We previously discussed the new personalized medicine example in the USPTO’s October 2019 Patent Eligibility Guidance Update. Here, we look at the new nature-based product example, and consider how it may impact pharmaceutical product claims.
New Example 44 illustrates how the USPTO should apply its patent eligibility guidance to claims relating to nature-based products, using the fictional “denveric acid” as an example. Example 44 includes 4 claims:
Claim 1 is deemed ineligible, while all other claims are deemed eligible.
Analyzing claim 1, the guidance finds at Step 2A, Prong 1, that the claim recites a product-of-nature judicial exception (denveric acid). Overall, the guidance concludes that “the claim as a whole does not integrate the exception into a practical application or amount to significantly more than the exception because the additional limitation is at best the equivalent of merely adding the words ‘apply it’ to the claim.”
At Step 2A, Prong 2, the guidance explains that, although the claim includes an additional element (a container), “denveric acid must be placed in a container in order to store and use it,” and so “merely reciting a generic ‘container’ thus fails to meaningfully limit the claim because it is at best the equivalent of merely adding the words ‘apply it’ to the judicial exception.” Accordingly, the exception is not integrated into a practical application.
At Step 2B, the guidance applies essentially the same reasoning as at Step 2A, Prong 2, and finds that the claim does not amount to significantly more than the judicial exception because “[m]ere instructions to apply an exception cannot provide an inventive concept.”
The ineligibility of claim 1 is arguably supported by the nonprecedential Federal Circuit decision in In re Baghat.
At Step 2A, Prong 1, the guidance finds that claim 2 recites a product-of-nature judicial exception (denveric acid). But at Step 2A, Prong 2, the guidance finds claim 2 not directed to the judicial exception, because the claim as a whole integrates the recited judicial exception into a practical application of the exception, via the recited delivery device.

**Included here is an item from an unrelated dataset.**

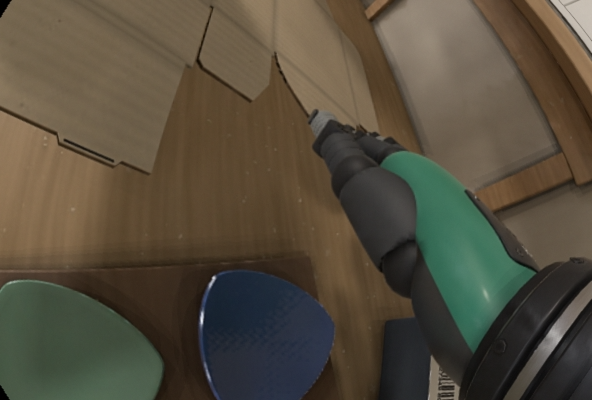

Information in the example indicates that the patent’s specification discloses that the “wearable delivery device is well-understood, and is routinely used to administer other medications.” But Step 2A, Prong 2, does not consider whether the additional limitations are well-understood, routine, and conventional, so the conventional delivery device still can support eligibility at Step 2A, Prong 2.
The guidance does subject the delivery device limitations to a “particular machine” analysis in accordance with MPEP § 2106.05(b), and considers (i) whether the device is recited with generality or particularity, (ii) whether the device is integral to the claim, and (iii) whether the device imposes meaningful limits on the claim. For this example, the guidance finds that the “delivery device is . . . a particular machine that applies or uses the denveric acid in a meaningful way that integrates this product of nature exception into a practical application.”

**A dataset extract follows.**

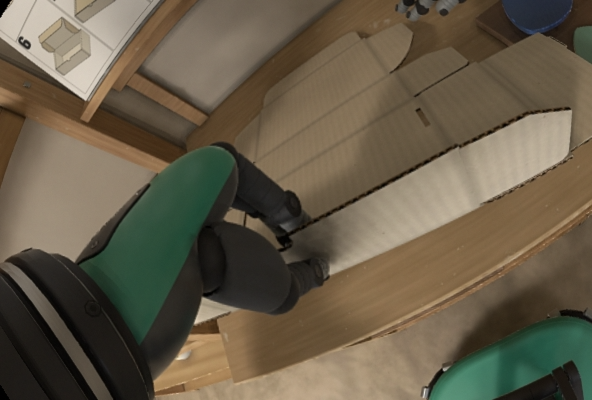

To understand the patent eligibility analysis of claim 3, it is important to note information in the example that the patent’s specification discloses that naturally occurring denveric acid is short-acting, and that denveric acid must be modified to obtain an “intermediate-acting” form as claimed in claim 3.
Against that backdrop, claim 3 is found to be eligible at Step 2A, Prong 1, as not reciting a judicial exception, under a “markedly different characteristics” analysis. The guidance notes that, compared with naturally occurring denveric acid, “the claimed denveric acid has a changed functional property, in that it is intermediate-acting.”
Claim 4 is an important example of a composition that includes two nature-based products. To understand this example, it is important to note information in the example indicating that the patent’s specification discloses that the combination of denveric acid and protamine results in a “long-acting” product.
Claim 4 is found eligible at Step 2A, Prong 1, as not reciting a judicial exception because the composition as a whole has markedly different characteristics than either component separately. The guidance explains that although “[t]here is no indication that mixing these components changes the structure of the denveric acid or protamine, . . . the mixture has a changed functional property . . . different than the mere ‘sum’ of the . . . characteristics of the individual components.” The claim thus does not recite a judicial exception.
Example 44 as a whole illustrates several ways to establish eligibility at Step 2A (Prong 1 or Prong 2), and avoid a Step 2B analysis looking for “significantly more” than the natural product. Such an approach can be important because it may provide a route to eligibility without having to show that additional claim limitations are not “well-understood, routine, and conventional.” Indeed, it makes sense that even routine manipulations of a natural product should take it out of the judicial exception category, because even routine manipulations require “the hand of man.” This guidance should support the patent eligibility of pharmaceutical products comprising a nature-based product that has been modified in some way to modify its function, or that is formulated with another component such that the composition has a different function or effect.